C’est aussi à partir de cet été 1895 que Marcel Proust se lance dans l’écriture d’un roman décrivant les déambulations d’un jeune homme fasciné par la littérature, dans les cercles mondains parisiens de la fin du XIX siècle. Un thème qui n’est pas sans rappeler la vie du jeune artiste de l’époque, d’autant plus que certains épisodes, comme l’une de ses escapades « romantiques » avec Reynaldo Hahn, y sont clairement évoqués. Resté à l’état de manuscrit, Proust ayant abandonné ses travaux d’écriture en 1900, ce livre sera finalement publié en 1952, à titre posthume, sous le nom de Jean Santeuil.

Captivé par l’œuvre du britannique John Ruskin, Proust entreprend alors, à la mort de l’écrivain en janvier 1900, la traduction de deux de ses ouvrages majeurs, La Bible d’Amiens (1904) et Sésame et les Lys (1906). Ce travail de traduction, fidèle, bien documenté et accompagné de notes explicatives pertinentes, aura le mérite de recevoir les retours positifs de la critique de l’époque, pourtant guère tendre à l’égard du jeune homme.

Le temps de la consécration, avec son œuvre magistrale

Suite à la mort de ses parents, en 1903 pour son père et 1905 pour sa mère, Marcel Proust emménage au 102, Boulevard Haussmann. C’est là que, retranché comme un reclus, il travaillera avec acharnement à l’écriture de son œuvre magistrale, la suite romanesque et autobiographique À la Recherche du Temps Perdu, dont les 7 tomes sortiront entre 1913 et 1927 (les derniers romans seront en effet publiés à titre posthume).

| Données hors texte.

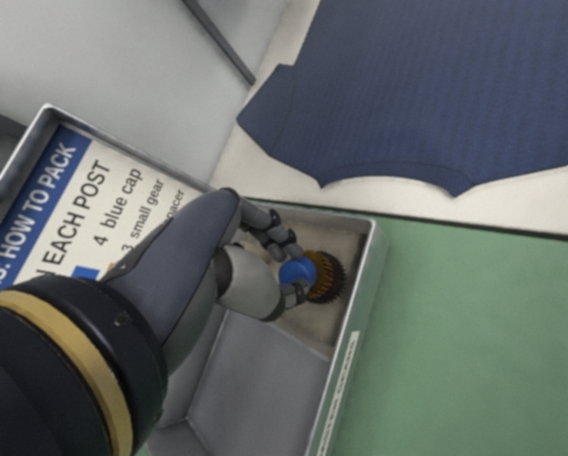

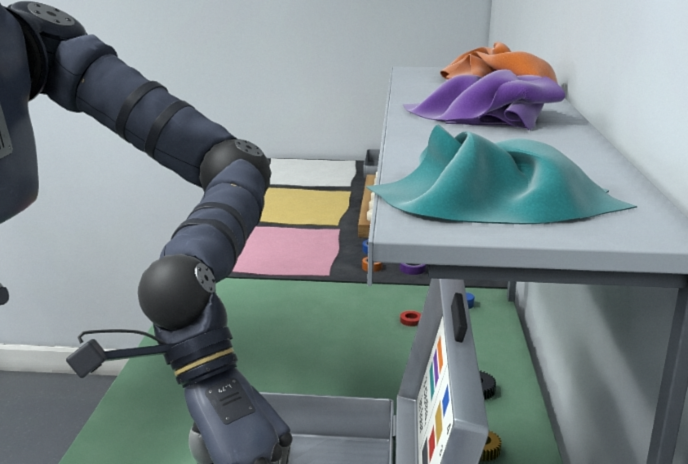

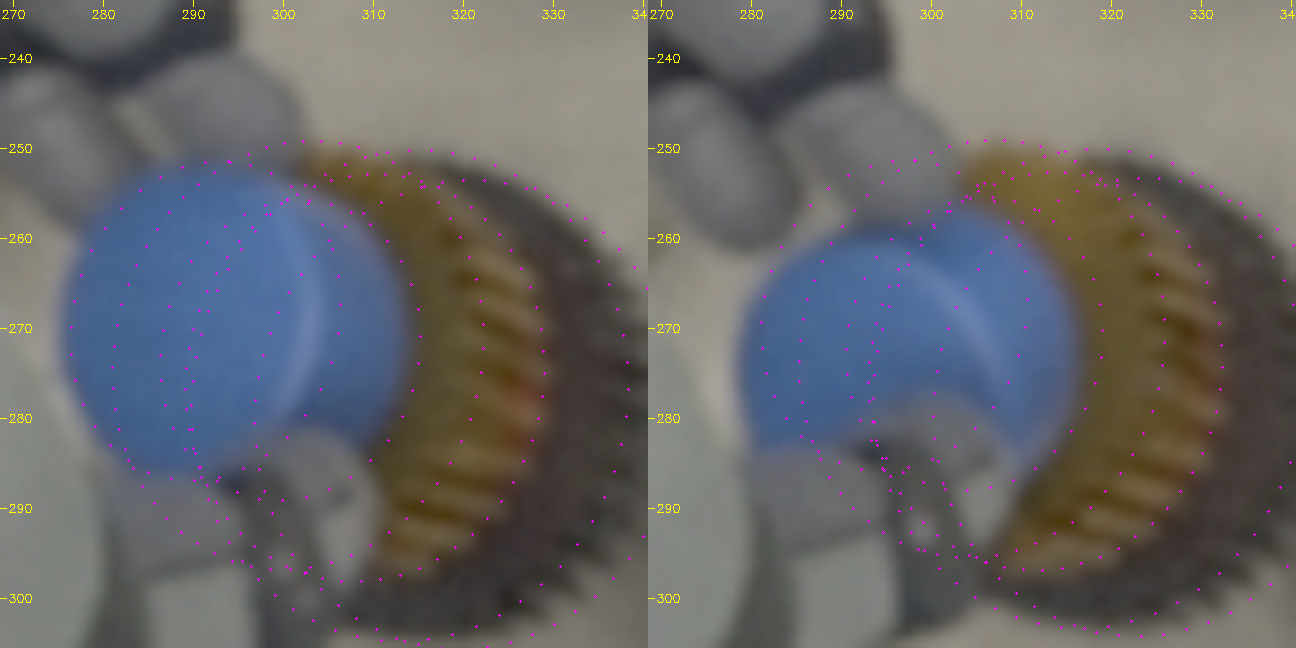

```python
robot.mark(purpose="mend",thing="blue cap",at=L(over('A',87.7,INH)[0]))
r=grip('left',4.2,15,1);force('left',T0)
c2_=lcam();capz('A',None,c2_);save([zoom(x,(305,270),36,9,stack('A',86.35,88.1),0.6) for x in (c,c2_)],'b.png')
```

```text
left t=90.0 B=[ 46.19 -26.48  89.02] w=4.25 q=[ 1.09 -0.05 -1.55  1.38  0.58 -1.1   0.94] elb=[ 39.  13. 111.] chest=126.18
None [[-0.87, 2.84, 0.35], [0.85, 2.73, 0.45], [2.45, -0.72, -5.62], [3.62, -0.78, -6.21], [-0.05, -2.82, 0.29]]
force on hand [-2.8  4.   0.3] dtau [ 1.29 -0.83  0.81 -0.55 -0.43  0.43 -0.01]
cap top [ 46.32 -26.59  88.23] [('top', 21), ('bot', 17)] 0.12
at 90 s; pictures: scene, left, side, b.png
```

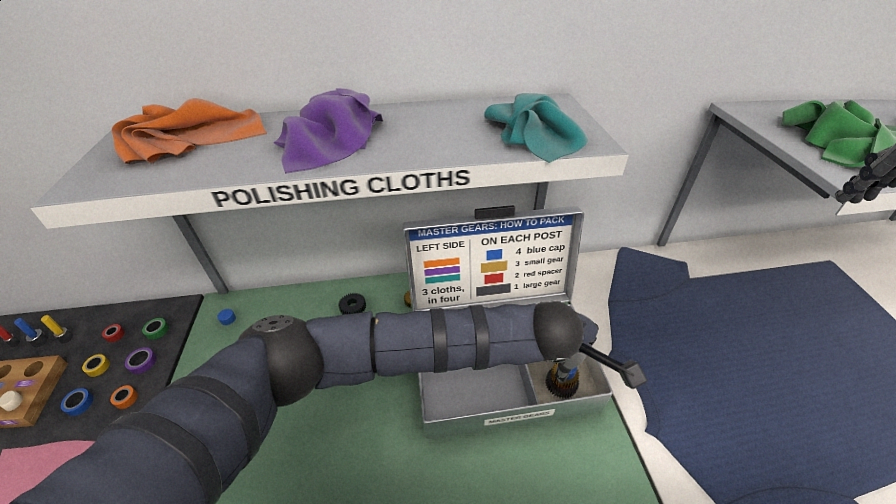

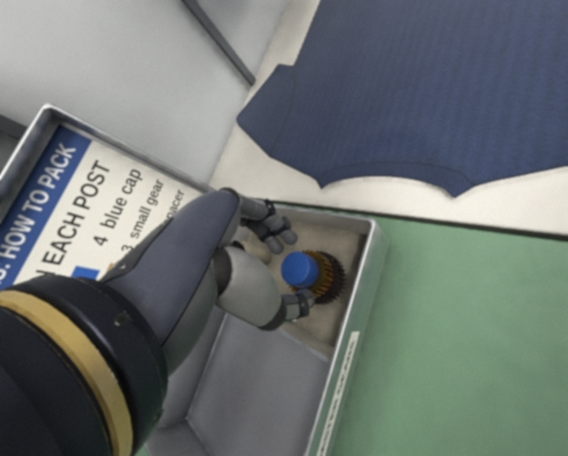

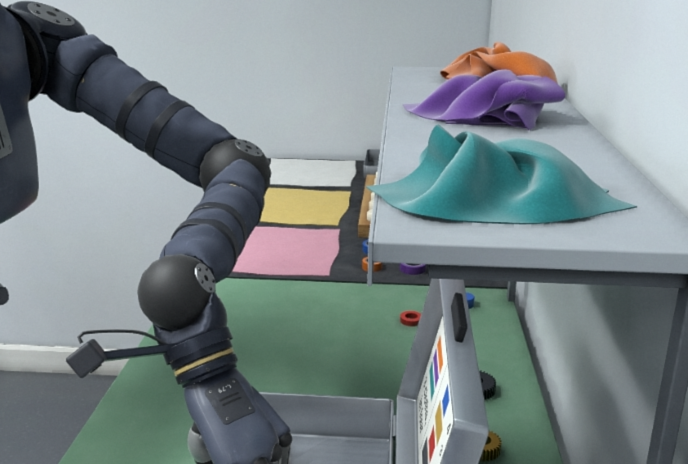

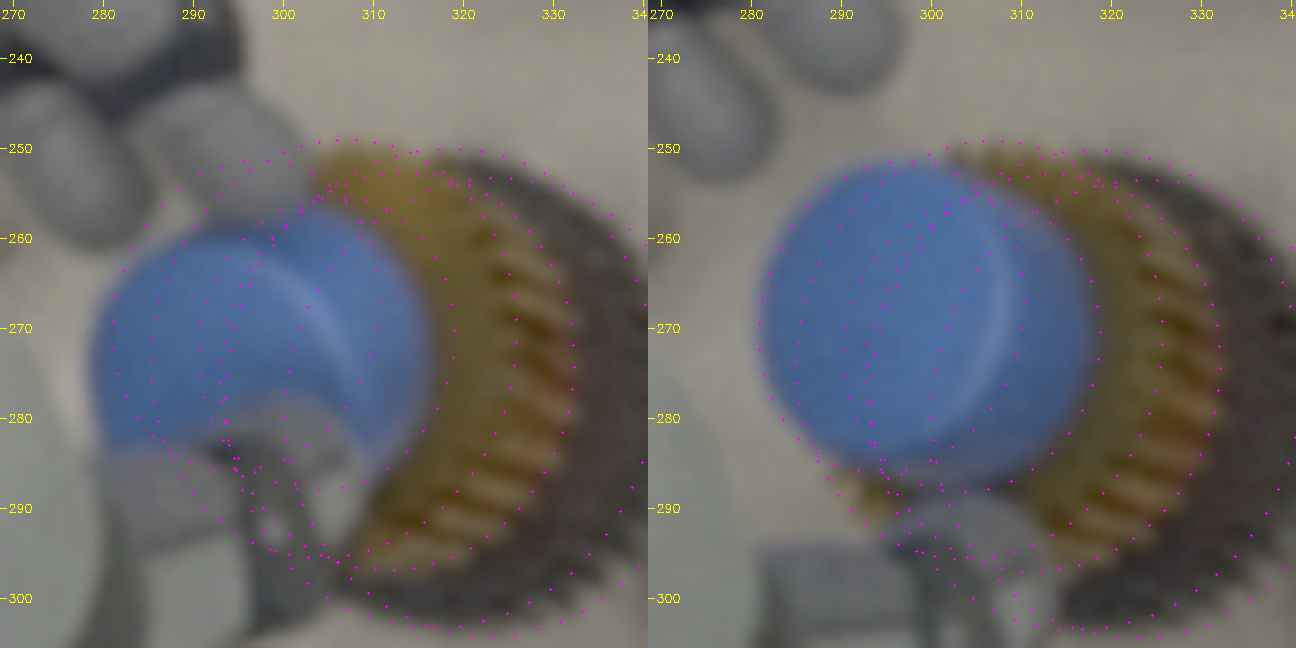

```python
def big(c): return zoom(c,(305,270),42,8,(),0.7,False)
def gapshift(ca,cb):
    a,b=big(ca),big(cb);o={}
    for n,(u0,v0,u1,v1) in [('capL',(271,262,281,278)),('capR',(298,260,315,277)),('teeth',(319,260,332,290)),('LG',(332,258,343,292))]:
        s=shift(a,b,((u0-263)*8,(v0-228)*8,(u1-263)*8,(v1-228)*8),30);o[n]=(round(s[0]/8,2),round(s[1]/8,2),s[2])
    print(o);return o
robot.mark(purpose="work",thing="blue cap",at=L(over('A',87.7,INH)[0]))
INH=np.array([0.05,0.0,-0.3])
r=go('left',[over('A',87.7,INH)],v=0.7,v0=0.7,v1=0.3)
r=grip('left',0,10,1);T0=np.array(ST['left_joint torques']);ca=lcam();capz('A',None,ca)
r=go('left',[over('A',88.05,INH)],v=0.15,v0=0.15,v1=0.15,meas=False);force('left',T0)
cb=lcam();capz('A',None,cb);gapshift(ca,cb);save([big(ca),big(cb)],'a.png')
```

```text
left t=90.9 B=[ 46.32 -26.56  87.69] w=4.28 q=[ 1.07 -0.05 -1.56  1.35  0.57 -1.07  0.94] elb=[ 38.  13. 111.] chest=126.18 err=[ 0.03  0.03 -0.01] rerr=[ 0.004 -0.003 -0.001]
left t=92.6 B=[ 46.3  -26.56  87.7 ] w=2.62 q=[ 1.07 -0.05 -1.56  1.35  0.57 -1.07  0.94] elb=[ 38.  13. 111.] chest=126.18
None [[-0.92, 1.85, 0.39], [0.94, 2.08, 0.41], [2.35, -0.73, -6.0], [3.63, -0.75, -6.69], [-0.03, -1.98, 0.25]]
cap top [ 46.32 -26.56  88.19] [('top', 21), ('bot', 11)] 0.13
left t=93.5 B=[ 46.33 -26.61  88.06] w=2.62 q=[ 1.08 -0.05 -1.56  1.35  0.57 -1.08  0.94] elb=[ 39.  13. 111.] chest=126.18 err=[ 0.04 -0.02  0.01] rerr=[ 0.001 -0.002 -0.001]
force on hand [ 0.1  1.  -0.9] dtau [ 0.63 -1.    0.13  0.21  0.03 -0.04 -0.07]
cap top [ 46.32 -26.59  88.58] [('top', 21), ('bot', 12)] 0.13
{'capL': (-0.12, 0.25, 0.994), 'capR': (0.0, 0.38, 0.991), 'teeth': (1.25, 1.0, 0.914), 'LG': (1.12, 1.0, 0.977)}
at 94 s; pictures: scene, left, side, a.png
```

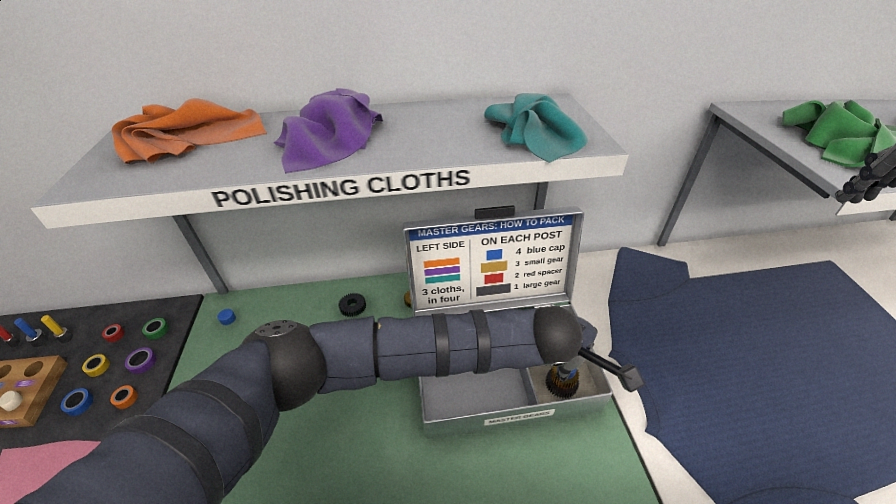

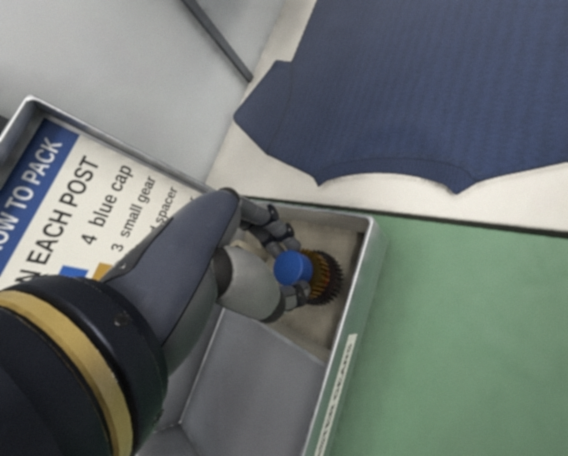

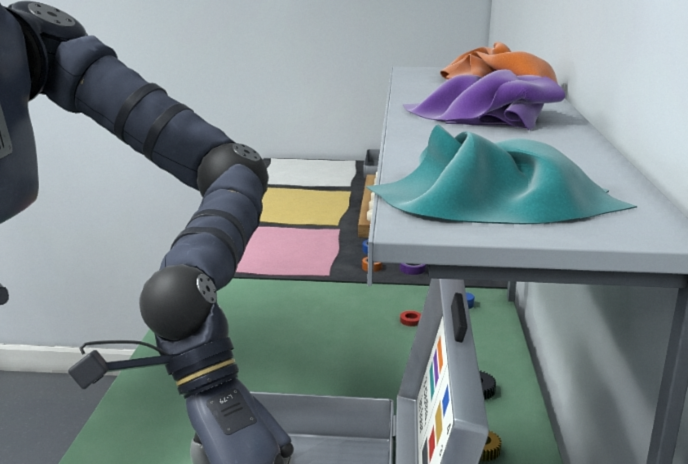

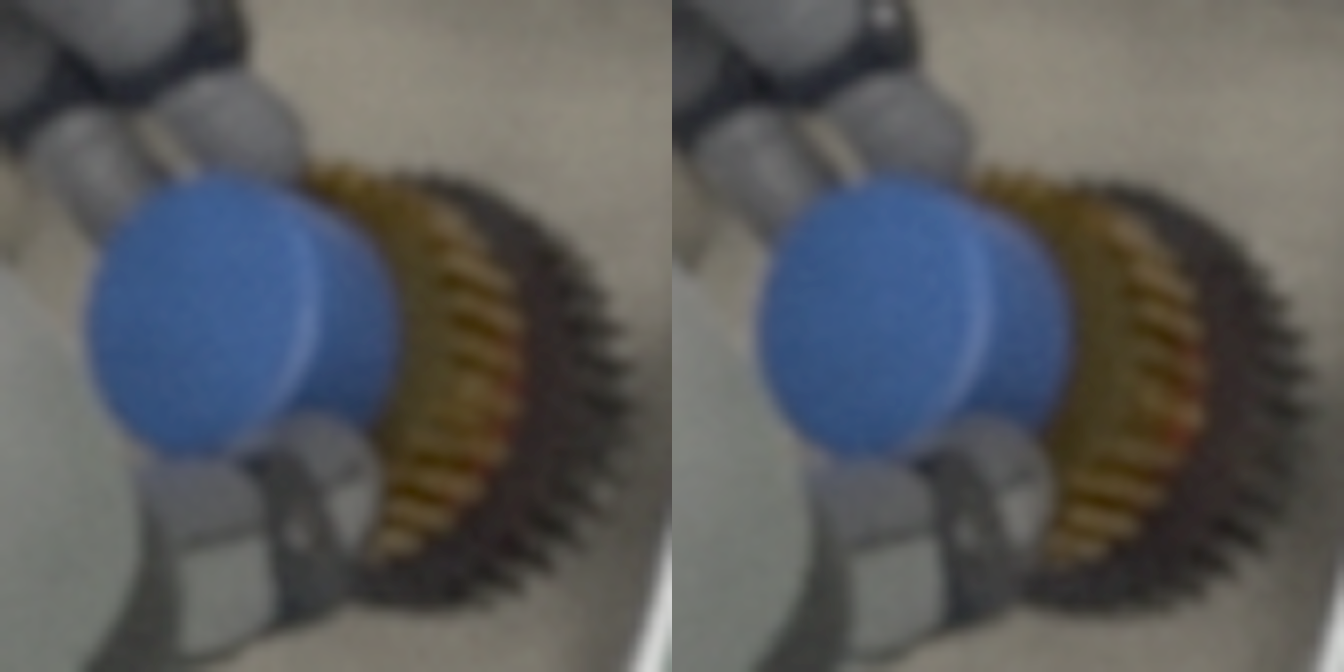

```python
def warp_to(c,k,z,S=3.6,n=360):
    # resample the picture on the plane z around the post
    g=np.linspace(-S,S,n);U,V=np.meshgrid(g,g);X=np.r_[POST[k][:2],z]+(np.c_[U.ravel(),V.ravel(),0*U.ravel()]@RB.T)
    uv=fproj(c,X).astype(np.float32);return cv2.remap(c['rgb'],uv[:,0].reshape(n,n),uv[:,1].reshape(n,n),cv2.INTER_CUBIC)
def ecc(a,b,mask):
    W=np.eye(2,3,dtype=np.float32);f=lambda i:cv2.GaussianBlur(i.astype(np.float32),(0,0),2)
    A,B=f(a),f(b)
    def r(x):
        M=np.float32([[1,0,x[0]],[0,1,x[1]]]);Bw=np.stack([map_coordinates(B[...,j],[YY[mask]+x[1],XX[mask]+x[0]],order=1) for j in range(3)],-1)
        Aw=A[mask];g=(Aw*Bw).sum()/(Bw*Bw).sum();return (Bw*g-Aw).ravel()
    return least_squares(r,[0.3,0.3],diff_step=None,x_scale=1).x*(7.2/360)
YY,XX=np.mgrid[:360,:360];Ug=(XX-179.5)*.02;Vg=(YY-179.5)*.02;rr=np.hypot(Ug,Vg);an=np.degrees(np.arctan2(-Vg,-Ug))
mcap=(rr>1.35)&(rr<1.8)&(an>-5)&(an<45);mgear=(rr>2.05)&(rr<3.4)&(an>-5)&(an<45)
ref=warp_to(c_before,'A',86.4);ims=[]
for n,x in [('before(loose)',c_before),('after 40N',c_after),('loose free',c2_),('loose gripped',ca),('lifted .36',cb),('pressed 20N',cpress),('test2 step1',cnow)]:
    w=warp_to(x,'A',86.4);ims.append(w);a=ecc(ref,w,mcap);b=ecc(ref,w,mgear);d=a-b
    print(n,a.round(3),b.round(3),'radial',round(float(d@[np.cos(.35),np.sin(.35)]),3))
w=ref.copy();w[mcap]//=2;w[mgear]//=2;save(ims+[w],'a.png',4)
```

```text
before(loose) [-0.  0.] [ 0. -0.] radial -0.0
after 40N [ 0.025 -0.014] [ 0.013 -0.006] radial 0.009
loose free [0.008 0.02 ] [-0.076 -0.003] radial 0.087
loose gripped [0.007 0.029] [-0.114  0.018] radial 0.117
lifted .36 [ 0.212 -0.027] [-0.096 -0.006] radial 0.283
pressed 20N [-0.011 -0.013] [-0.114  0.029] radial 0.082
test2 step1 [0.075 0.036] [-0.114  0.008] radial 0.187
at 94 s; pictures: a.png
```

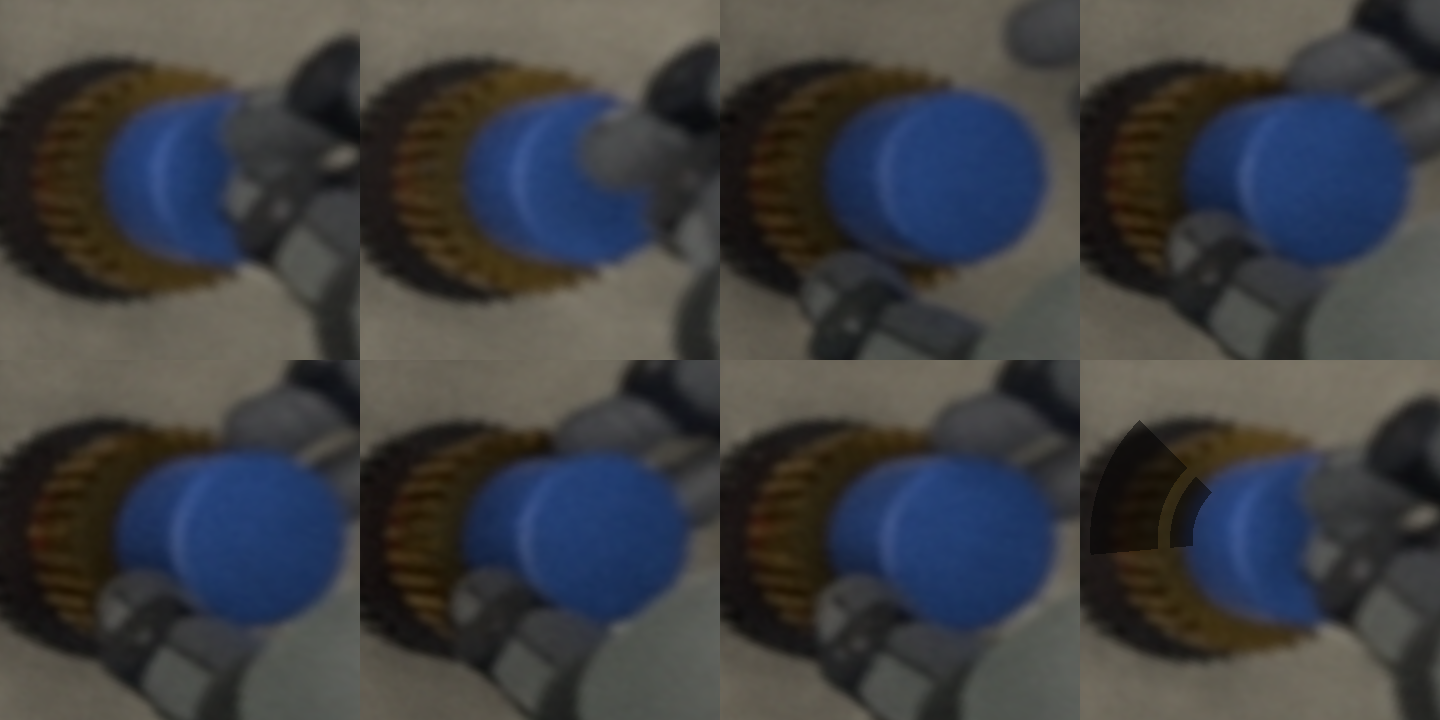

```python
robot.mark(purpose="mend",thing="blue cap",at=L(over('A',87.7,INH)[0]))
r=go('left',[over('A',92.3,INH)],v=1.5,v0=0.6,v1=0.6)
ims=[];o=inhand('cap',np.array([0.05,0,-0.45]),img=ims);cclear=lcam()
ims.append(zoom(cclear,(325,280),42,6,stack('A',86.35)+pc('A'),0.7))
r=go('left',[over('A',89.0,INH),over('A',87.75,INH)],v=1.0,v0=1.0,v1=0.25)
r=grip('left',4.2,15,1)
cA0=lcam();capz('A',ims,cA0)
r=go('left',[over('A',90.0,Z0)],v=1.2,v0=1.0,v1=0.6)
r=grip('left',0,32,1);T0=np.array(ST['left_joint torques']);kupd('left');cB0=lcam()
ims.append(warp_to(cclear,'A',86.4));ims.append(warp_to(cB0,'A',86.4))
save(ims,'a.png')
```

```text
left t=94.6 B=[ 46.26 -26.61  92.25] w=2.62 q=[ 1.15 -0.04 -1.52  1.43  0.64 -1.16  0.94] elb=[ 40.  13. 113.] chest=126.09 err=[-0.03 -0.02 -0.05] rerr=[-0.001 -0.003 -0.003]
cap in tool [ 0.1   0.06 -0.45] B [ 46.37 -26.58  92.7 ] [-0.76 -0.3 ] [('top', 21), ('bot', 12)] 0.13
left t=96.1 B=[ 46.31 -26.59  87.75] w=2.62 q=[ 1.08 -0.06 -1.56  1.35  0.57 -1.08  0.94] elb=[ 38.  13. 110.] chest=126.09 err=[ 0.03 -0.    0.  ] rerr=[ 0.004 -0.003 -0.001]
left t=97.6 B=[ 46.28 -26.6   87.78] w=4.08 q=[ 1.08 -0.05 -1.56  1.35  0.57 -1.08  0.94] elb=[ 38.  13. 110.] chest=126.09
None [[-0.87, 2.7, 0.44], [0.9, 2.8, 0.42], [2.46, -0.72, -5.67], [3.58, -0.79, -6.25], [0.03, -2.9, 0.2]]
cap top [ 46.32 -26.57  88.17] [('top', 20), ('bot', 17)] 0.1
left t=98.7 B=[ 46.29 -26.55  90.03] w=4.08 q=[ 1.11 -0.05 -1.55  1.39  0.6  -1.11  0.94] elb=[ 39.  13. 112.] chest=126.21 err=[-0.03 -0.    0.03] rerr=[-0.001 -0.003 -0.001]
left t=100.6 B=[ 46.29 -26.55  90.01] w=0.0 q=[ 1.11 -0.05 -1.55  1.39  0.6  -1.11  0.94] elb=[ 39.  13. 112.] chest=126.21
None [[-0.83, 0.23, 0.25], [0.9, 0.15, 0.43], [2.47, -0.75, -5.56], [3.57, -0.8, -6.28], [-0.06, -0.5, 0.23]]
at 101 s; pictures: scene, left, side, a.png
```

Dans « Du côté de chez Swann » (1913), « À l’Ombre des Jeunes Filles en Fleurs » (1919) – qui obtiendra le Prix Goncourt –, « Le Côté de Guermantes » (1920), « Sodome et Gomorrhe » (1921-1922), « La Prisonnière » (1923), « Albertine disparue » (1925), et « Le Temps Retrouvé » (1927), Marcel Proust dépeint, non sans une pointe de sarcasme, les salons parisiens de l’époque et les lieux de son enfance, en se lançant dans de grandes réflexions sur la mémoire du temps qui passe, la vie mondaine, le vide affectif ou encore l’amour et la jalousie, où l’homosexualité occupe une grande place.

Plus de deux cents personnages, la plupart inspirés de personnes qu’il a réellement connues, étalés sur quatre générations, prendront alors vie dans l’imagination de Proust tout au long de la saga, faisant d’À La Recherche du Temps Perdu le plus long roman de la littérature française. C’est d’ailleurs à cet ouvrage que l’on doit l’expression « Madeleine de Proust », en référence à ces madeleines qui, plongées dans le café, faisaient retomber l’auteur en enfance.

Les dernières années de la vie de Marcel Proust

Si la santé de l’écrivain a toujours été fragile, et ce depuis sa plus tendre enfance en raison de son asthme, les dernières années consacrées à l’écriture de son œuvre magistrale auront contribué à la détériorer davantage. Seul dans son appartement parisien, Marcel Proust travaille jour et nuit, s’épuisant à la tâche, ne sortant que très rarement avec ses amis artistes de l’époque.

Il s’éteint le 18 novembre 1922, terrassé par une bronchite tenace. Enfin reconnu par ses pairs qui viendront lui rendre hommage en nombre lors de son enterrement trois jours plus tard, la publication posthume des derniers romans d’À La Recherche du Temps Perdu, ainsi que de Jean Santeuil, contribuera à ériger Marcel Proust, au fil des années, au rang de référence littéraire pour les générations futures. 

Le monument funéraire de Marcel Proust au Père-Lachaise

Entièrement refaite et modernisée, suite à un attentat dévastateur qui visait en réalité une tombe voisine, la sépulture de Marcel Proust est un modèle de sobriété. Si le monument original a été entièrement détruit, les visiteurs restent néanmoins nombreux à venir se recueillir sur la tombe de l’un des plus grands auteurs de la fin du XIXe siècle. De temps à autre, il n’est pas rare que certains y laissent même un café, et/ou une madeleine, comme un clin d’œil à son œuvre magistrale.